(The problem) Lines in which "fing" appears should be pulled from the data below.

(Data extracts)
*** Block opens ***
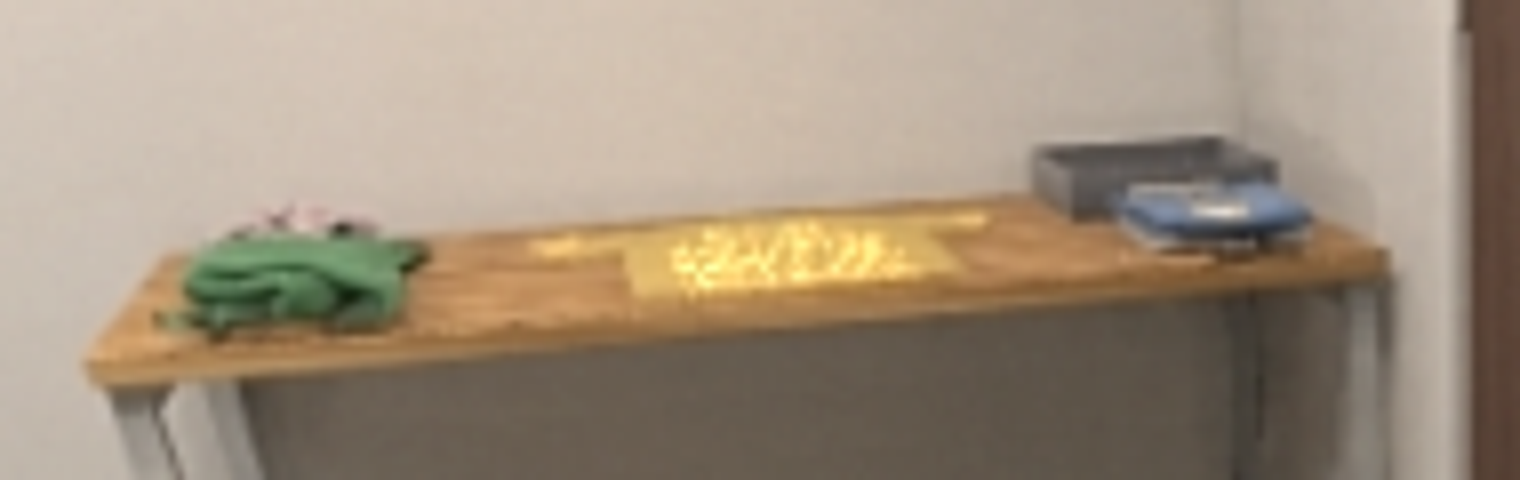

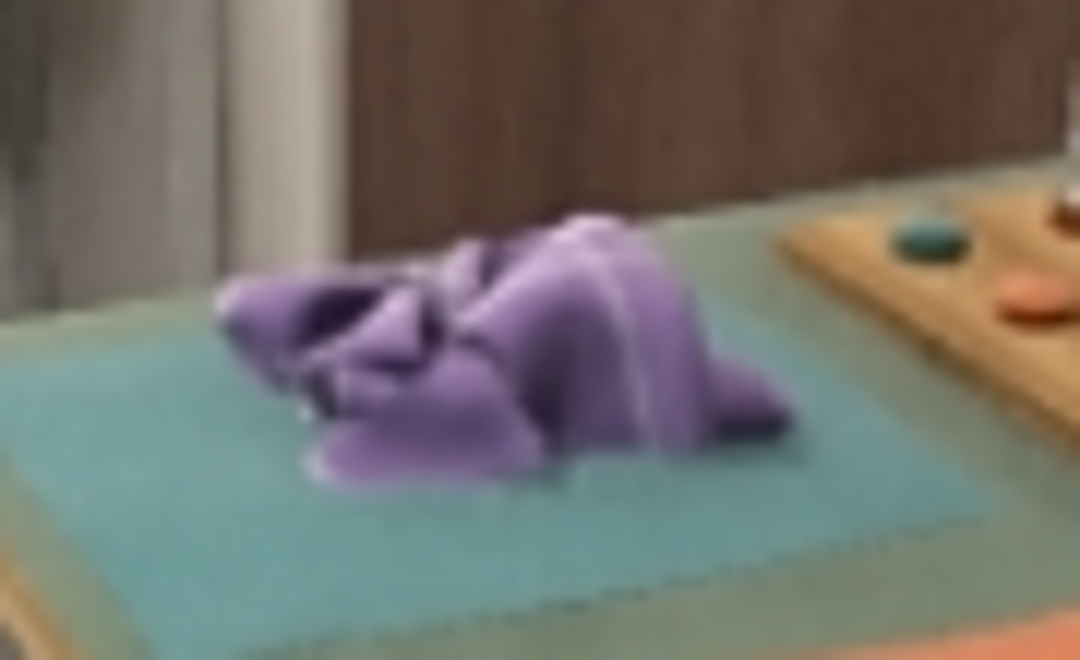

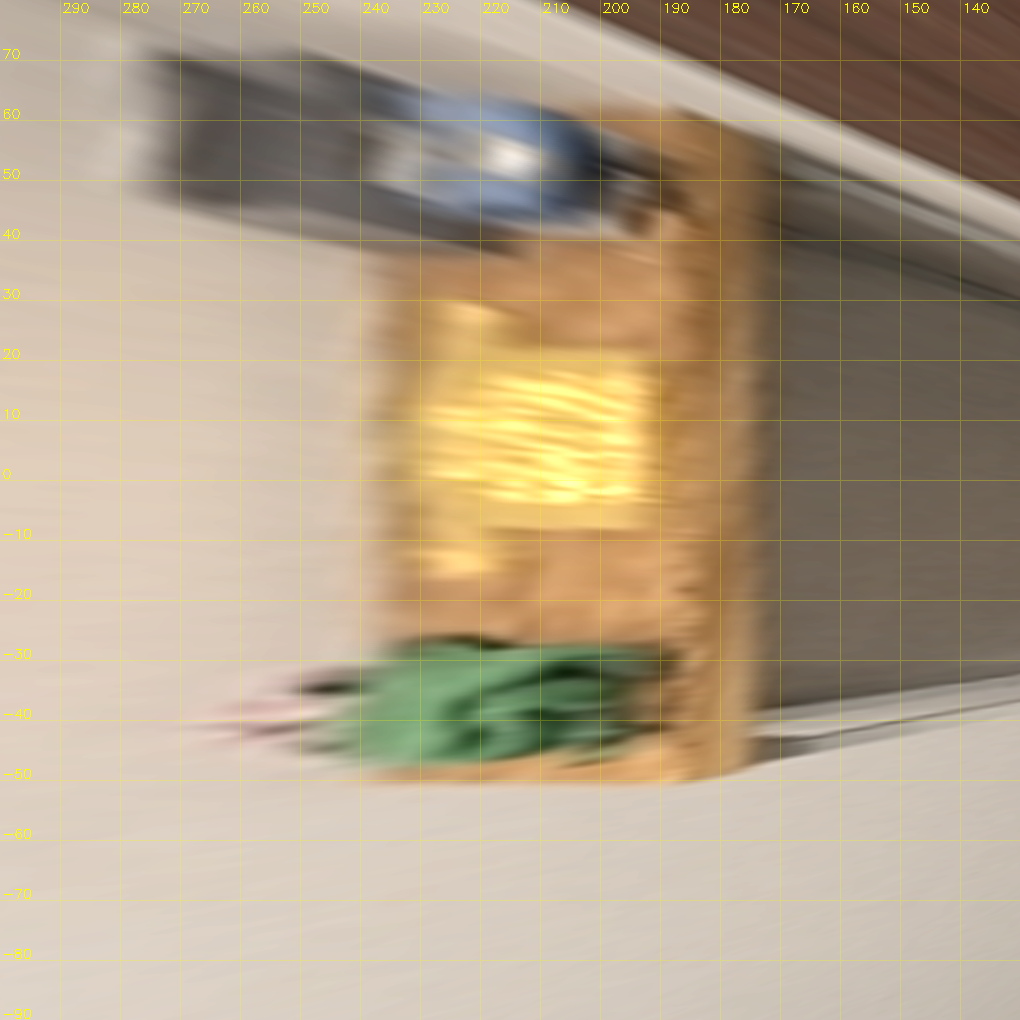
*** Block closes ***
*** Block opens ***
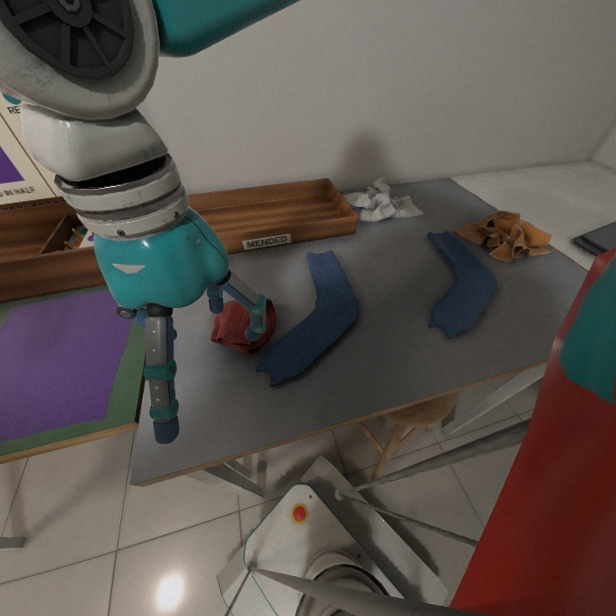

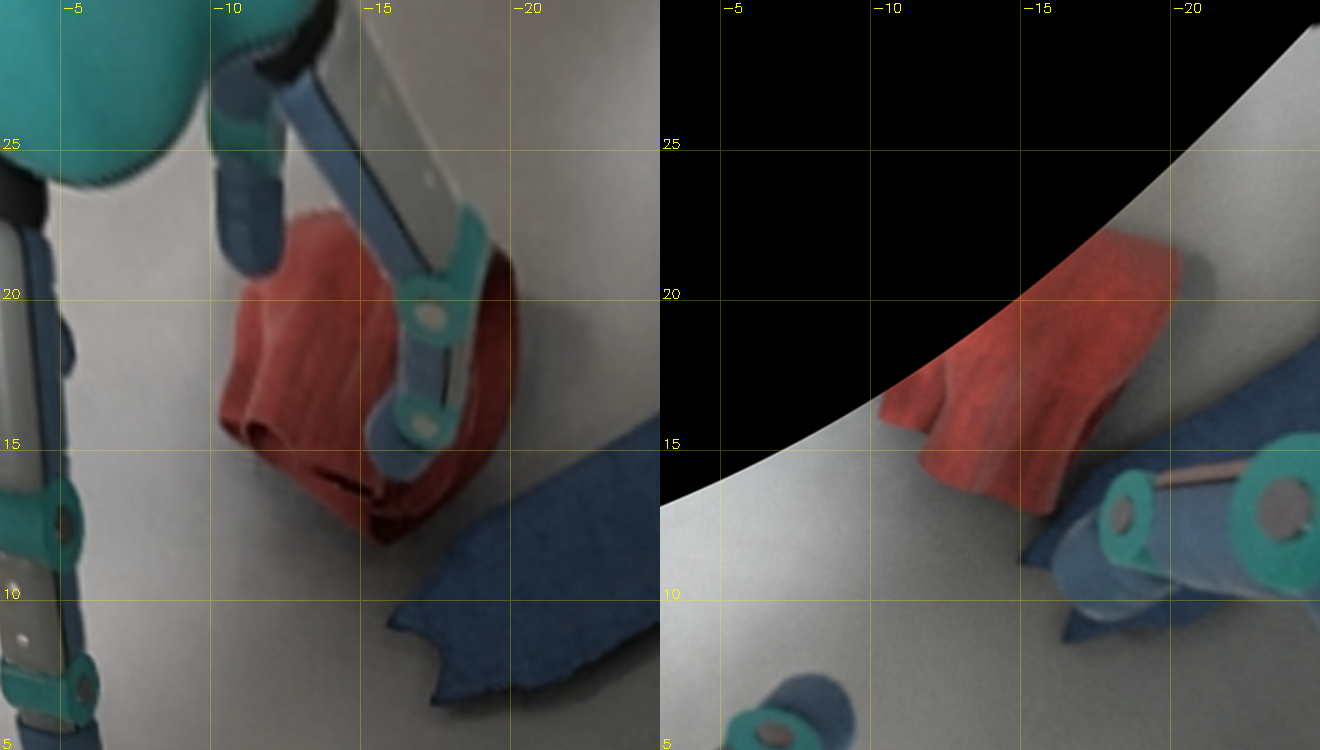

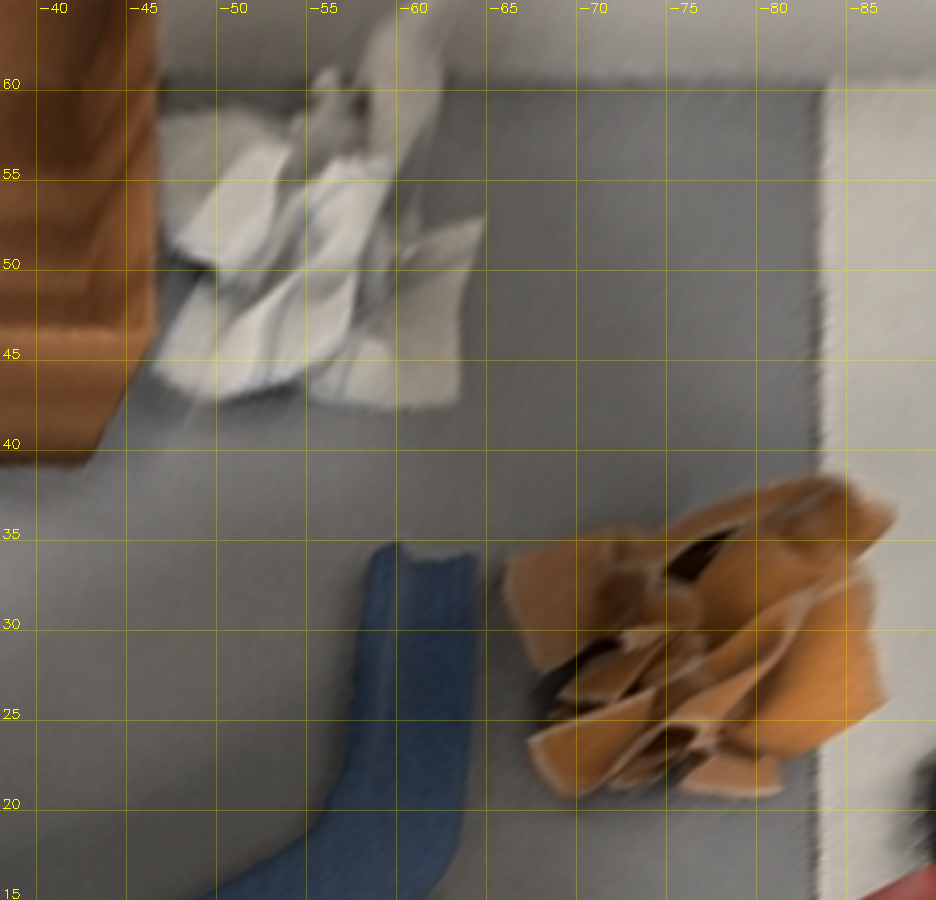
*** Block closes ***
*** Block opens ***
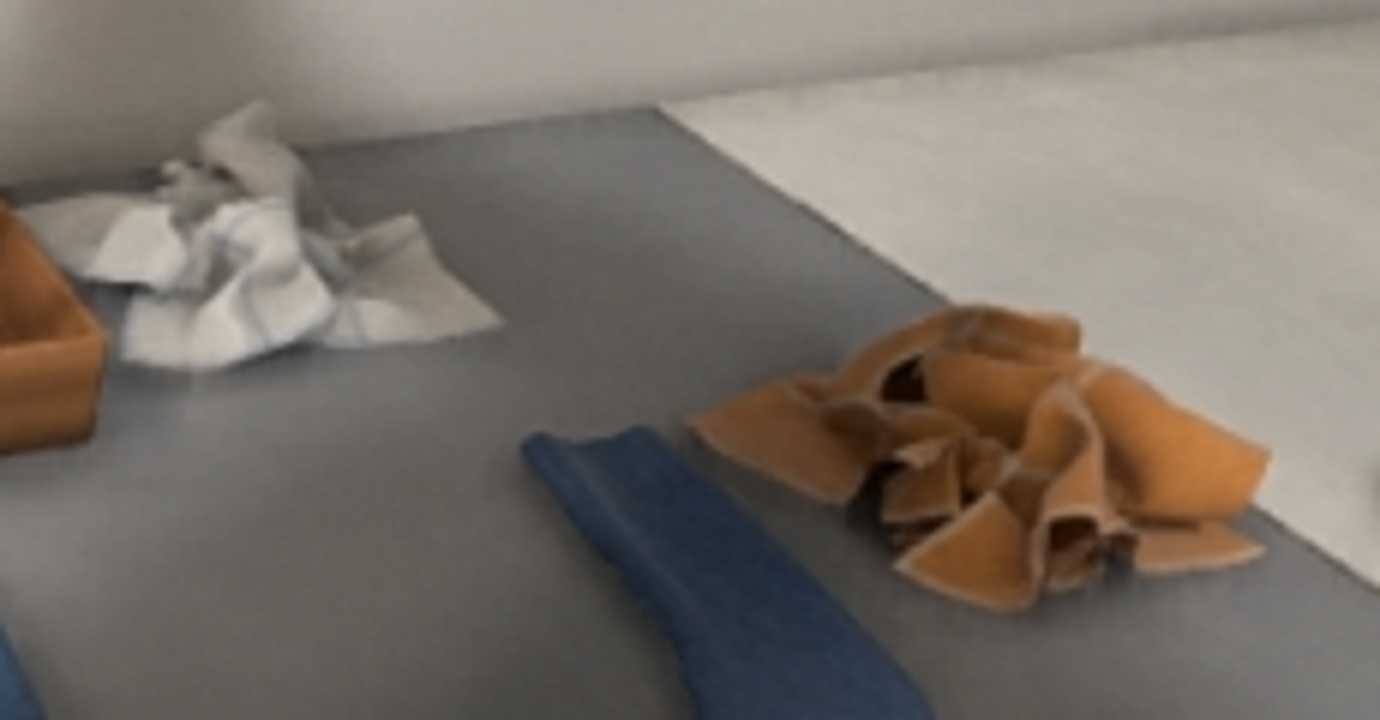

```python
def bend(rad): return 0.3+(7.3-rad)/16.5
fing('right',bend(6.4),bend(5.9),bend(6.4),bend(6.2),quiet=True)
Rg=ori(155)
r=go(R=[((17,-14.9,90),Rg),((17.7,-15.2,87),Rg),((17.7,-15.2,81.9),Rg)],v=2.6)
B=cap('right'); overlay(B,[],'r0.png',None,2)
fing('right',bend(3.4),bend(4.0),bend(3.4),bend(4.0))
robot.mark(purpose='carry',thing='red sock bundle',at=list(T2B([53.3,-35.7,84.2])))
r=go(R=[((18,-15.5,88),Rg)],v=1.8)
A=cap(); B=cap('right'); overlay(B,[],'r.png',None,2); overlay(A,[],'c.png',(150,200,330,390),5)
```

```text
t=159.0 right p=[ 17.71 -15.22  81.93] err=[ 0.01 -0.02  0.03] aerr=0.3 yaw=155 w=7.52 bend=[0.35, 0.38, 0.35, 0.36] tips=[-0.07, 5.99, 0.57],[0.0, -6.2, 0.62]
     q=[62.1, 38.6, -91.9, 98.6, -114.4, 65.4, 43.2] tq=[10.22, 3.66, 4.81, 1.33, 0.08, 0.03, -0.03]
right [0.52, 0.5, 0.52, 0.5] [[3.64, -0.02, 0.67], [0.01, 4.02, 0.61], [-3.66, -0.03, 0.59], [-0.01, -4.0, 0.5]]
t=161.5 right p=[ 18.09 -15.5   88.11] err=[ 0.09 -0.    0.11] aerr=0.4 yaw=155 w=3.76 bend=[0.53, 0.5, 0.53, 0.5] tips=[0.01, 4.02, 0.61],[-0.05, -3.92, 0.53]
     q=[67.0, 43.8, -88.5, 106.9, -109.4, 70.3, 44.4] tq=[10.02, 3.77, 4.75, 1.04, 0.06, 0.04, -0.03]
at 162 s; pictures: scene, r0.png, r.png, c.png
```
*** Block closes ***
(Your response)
fing('right',bend(6.4),bend(5.9),bend(6.4),bend(6.2),quiet=True)
fing('right',bend(3.4),bend(4.0),bend(3.4),bend(4.0))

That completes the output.